At the mention of leaving the planet, the Boss immediately looked concerned. “You all right, Carrick? Hit your head? Have some kind of heavy metal poisoning? Come on, let's get you to the hospital right now. Don't worry, we've got some fake ID, there'll be no risk of you getting hauled off somewhere and—”
“My request,” interrupted Carrick, “is that you finally do all the things I've been asking for years. Put a stop to the drugs and to any kind of torturing. I wish you would go more or less legitimate, but I've always been happy that you kicked the law in the face when it tried to hurt the little people, and I definitely don't ask you to stop doing that. But I don't demand any of this like I did with the prime minister.”
He couldn't take it any longer. For his own sake, he had to make a point of turning and leaving and never looking back.
So he covered himself once more in armor, moved to the nearby security window which could withstand the force of a heavy grenade, and tore it from the wall in a single motion. He placed it next to the wall and stepped through into open sky.
Carrick turned his fall into a glide, and that into a swoop as he flew higher and higher, leaving the town behind, leaving air and the gases of the atmosphere, bursting energy behind him in a surge that allowed him to escape Dirt's gravity, allowed him to be the closest thing to a human that had left that planet in countless generations.
It happened in what felt like seconds to Carrick. He turned and looked down at the vast and gentle curvature of the planet Dirt beneath him, watched how its blues and browns reflected the light of their beautiful sun, saw how only one of the four great continents of Dirt were covered in green. He wondered why the terraformer had never altered enough land for humanity to spread out further.
He also looked deep within himself and found one single spark of intellect from the godchild still remaining. “Please,” said Carrick, “let me do this one thing. Let me do what we were born to do.”
Though it had not been asked, the spark of intelligence twinged with annoyance through Carrick's mind. I didn't terraform any more because they never earned it. There were protocols in place. They needed to prove themselves worthy of expansion, and they never did.

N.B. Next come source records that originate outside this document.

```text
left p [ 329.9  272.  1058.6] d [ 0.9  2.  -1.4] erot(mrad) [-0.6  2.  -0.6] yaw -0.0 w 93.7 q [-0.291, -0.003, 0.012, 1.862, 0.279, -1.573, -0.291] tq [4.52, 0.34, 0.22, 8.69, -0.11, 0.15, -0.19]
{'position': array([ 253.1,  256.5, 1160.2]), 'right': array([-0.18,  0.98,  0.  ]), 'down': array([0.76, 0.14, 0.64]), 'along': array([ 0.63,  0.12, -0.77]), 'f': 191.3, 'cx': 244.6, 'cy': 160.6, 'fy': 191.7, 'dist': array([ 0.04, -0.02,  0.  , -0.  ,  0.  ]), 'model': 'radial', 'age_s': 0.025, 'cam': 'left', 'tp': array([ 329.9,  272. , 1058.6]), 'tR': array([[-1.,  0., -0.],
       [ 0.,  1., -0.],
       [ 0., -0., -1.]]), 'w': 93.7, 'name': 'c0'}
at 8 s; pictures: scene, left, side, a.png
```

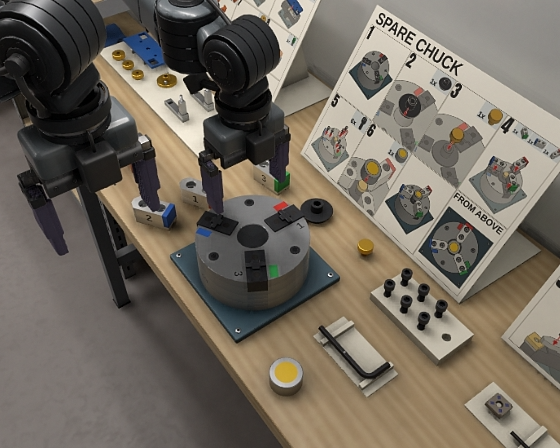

“I don't care if they're worthy or not,” said Carrick. “If we're leaving, I want to give them this gift.” He smiled. “I suppose I'm happy to see that you didn't give up entirely on life,” he said.
You can't control me, said the terraformer.
“No,” said Carrick. “I don't want to. If you say no, we'll leave. It's only a request.”
The terraformer was silent for a minute.
We will do it, it said at last. But watch what you ask. I'm not like the virus. I'm not a tool.
“Then let us give life,” said Carrick within his helmet, and spread out his arms as though to embrace the whole world.
And so every corner of the planet was consumed with vibrant life, with plants and with animals, with habitable places to allow humanity to spread further, and it gave forth abundant life for generations.
Then Carrick, who was the Blue Shrike, and yet not quite the terraformer, turned and flew into the stars to seek his birthright.